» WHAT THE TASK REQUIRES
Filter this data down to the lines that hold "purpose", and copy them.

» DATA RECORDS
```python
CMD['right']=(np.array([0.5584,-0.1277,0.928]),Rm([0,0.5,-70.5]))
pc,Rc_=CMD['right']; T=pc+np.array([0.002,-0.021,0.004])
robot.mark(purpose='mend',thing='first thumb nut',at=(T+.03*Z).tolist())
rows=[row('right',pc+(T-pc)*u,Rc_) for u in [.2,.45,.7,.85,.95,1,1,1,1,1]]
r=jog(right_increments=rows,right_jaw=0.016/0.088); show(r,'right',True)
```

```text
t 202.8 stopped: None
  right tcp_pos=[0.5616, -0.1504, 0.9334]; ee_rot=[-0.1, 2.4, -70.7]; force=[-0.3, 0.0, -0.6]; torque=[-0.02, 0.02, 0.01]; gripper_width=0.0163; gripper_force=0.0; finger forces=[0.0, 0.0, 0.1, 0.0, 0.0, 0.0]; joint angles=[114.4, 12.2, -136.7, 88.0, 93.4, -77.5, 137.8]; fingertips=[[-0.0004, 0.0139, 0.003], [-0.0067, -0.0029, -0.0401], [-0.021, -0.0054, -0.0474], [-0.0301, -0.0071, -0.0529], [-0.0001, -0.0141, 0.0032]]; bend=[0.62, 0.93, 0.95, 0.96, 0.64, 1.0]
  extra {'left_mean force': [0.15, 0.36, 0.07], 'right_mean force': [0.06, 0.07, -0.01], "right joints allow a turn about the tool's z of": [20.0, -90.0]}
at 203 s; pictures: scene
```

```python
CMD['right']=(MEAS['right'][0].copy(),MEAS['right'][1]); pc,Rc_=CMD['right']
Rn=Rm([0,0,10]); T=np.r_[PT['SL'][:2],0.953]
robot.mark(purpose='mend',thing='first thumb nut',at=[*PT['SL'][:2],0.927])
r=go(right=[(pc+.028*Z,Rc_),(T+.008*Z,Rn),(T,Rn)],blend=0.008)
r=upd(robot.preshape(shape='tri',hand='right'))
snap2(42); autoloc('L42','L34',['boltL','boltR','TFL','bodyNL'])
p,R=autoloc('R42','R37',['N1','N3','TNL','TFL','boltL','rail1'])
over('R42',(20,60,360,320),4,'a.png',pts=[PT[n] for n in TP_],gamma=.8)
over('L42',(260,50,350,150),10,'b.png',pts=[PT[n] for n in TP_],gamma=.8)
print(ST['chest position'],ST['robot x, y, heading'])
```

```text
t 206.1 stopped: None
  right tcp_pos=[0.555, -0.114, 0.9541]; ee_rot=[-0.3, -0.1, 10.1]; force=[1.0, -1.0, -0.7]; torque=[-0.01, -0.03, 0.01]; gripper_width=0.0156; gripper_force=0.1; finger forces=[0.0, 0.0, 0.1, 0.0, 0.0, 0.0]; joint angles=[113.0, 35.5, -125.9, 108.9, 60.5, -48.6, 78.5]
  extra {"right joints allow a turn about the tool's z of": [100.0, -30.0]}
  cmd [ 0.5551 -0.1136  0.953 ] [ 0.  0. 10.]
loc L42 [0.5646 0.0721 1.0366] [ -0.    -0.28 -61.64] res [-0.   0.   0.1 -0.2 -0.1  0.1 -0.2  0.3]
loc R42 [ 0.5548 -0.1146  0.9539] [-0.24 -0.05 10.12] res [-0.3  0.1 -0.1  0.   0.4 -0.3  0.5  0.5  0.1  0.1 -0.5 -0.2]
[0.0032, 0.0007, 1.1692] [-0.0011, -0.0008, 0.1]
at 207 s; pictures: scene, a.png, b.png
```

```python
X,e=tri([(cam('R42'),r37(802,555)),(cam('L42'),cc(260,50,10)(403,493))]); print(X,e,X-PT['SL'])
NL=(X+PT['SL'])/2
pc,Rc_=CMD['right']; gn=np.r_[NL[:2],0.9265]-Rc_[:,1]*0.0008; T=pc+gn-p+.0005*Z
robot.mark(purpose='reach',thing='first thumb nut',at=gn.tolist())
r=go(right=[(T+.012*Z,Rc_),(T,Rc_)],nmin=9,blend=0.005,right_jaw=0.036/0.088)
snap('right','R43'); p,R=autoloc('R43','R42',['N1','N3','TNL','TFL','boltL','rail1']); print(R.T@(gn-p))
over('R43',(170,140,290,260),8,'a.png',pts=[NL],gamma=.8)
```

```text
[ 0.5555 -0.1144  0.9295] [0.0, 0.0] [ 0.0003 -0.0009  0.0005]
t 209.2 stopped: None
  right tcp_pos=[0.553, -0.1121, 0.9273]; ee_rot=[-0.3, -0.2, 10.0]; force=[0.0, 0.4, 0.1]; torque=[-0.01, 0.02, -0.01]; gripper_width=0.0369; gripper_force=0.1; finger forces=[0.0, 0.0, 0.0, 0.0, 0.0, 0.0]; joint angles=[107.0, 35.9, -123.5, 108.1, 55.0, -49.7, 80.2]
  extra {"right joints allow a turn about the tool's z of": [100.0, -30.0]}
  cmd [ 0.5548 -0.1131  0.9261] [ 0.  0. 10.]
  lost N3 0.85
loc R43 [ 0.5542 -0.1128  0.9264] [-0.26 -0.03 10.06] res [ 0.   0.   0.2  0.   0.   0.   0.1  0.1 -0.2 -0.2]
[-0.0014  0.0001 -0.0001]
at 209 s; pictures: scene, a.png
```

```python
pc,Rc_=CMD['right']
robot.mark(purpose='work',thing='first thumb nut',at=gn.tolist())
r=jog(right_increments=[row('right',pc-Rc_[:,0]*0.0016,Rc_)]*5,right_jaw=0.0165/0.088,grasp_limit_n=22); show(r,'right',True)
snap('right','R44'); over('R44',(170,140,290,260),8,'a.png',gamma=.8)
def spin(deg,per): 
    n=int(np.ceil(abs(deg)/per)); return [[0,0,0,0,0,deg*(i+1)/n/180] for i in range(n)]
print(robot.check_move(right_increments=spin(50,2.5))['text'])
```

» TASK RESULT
robot.mark(purpose='mend',thing='first thumb nut',at=(T+.03*Z).tolist())
robot.mark(purpose='mend',thing='first thumb nut',at=[*PT['SL'][:2],0.927])
robot.mark(purpose='reach',thing='first thumb nut',at=gn.tolist())
robot.mark(purpose='work',thing='first thumb nut',at=gn.tolist())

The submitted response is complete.